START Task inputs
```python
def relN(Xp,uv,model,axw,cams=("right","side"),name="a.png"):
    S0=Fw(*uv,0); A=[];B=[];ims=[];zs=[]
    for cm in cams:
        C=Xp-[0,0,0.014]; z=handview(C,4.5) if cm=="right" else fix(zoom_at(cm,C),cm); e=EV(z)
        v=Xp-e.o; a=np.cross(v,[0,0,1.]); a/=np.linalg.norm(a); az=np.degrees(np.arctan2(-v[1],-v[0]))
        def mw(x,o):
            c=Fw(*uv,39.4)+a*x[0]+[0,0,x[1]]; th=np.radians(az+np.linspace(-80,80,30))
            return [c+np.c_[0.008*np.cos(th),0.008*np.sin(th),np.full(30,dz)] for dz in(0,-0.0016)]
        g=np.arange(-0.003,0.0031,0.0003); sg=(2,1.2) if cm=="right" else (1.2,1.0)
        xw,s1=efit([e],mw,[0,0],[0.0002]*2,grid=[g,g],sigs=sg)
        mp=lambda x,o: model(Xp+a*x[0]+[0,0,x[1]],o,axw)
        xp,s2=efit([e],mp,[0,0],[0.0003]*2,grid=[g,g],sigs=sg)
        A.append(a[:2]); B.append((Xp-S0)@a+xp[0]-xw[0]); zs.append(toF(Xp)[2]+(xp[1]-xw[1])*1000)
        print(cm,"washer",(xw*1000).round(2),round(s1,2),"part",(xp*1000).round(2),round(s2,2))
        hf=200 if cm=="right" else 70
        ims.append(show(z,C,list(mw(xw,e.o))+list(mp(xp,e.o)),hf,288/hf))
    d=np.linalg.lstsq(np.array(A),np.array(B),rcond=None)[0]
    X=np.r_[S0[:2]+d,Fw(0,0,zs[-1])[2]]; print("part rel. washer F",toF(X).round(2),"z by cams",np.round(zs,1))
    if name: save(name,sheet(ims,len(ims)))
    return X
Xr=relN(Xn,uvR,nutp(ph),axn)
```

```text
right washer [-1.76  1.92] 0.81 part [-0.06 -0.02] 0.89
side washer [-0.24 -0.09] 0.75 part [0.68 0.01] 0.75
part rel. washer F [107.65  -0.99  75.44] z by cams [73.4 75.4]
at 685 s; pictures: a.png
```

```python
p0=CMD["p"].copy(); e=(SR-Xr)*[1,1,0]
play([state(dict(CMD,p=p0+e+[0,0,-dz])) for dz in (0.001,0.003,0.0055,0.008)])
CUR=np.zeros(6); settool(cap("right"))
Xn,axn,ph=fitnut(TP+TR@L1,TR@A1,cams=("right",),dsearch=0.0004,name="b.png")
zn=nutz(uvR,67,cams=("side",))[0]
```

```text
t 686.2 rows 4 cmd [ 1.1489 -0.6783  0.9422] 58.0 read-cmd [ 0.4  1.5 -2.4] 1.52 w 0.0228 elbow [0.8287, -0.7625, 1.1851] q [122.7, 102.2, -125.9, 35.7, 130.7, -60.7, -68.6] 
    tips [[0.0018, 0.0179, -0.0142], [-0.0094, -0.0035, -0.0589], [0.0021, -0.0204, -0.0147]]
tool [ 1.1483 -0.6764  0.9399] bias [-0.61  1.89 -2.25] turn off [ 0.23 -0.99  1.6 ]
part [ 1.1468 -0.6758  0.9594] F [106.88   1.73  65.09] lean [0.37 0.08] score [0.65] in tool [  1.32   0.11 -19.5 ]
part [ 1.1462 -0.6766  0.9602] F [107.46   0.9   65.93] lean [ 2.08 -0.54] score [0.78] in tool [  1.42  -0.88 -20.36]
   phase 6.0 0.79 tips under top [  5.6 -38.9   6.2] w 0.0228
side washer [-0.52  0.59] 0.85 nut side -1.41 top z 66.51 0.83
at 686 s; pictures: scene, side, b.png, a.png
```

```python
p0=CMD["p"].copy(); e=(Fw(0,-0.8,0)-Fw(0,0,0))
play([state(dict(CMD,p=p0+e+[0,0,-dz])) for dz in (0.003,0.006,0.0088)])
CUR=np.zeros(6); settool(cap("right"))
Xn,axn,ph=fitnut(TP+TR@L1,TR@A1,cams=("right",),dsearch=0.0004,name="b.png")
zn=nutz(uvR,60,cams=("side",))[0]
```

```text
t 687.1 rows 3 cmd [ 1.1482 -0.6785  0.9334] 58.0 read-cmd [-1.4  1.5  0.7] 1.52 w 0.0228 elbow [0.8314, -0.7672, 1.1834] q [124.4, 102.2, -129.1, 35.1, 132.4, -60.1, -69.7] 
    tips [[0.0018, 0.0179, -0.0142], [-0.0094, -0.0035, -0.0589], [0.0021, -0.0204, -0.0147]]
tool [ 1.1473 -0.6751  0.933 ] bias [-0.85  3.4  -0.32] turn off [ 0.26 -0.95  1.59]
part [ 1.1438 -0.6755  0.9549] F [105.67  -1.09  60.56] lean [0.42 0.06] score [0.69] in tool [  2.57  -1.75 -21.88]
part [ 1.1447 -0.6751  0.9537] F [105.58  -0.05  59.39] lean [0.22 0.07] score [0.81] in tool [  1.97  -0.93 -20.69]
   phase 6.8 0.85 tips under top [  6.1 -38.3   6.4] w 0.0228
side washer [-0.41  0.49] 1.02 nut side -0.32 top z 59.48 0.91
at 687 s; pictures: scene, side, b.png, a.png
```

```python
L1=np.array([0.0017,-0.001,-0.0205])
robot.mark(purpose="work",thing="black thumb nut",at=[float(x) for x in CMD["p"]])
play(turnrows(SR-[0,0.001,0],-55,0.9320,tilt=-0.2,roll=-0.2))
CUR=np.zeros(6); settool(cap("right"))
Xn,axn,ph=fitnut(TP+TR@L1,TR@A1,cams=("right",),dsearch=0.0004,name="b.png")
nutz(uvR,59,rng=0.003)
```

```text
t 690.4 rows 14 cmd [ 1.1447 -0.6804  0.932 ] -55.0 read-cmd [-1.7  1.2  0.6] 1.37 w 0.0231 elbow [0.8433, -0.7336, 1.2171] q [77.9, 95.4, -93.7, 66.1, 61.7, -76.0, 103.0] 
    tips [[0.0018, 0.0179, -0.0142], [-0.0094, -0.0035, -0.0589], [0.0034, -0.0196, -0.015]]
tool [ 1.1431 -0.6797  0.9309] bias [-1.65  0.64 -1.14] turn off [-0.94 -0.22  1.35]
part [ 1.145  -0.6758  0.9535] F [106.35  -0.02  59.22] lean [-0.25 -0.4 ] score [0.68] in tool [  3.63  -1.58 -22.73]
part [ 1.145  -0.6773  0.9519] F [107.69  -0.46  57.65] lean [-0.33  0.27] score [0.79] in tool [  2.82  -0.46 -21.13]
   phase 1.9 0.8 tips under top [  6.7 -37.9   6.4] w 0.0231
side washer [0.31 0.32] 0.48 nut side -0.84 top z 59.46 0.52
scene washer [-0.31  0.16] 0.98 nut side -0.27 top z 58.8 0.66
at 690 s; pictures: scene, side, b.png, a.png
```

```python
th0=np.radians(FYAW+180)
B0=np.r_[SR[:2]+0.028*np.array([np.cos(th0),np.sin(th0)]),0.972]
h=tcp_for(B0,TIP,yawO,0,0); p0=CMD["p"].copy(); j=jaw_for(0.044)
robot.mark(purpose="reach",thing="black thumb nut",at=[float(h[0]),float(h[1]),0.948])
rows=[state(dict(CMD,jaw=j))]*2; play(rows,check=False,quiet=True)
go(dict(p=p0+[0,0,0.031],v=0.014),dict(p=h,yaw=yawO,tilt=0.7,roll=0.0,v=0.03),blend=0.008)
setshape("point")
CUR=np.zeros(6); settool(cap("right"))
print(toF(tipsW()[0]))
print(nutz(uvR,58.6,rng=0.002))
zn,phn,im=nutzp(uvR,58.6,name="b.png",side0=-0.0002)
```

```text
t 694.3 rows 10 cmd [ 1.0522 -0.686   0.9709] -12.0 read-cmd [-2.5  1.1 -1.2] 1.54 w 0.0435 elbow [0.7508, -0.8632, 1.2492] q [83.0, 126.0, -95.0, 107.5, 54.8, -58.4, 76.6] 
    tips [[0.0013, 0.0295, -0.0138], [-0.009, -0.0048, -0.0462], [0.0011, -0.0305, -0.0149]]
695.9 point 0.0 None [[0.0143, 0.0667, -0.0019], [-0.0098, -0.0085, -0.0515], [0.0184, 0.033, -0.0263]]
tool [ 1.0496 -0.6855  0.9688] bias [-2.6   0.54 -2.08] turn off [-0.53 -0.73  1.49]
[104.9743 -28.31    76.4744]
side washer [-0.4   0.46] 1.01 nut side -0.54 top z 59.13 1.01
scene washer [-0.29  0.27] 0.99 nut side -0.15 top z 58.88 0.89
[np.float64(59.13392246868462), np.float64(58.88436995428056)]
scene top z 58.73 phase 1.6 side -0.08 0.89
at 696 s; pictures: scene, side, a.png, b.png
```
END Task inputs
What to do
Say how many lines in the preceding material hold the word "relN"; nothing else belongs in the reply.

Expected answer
2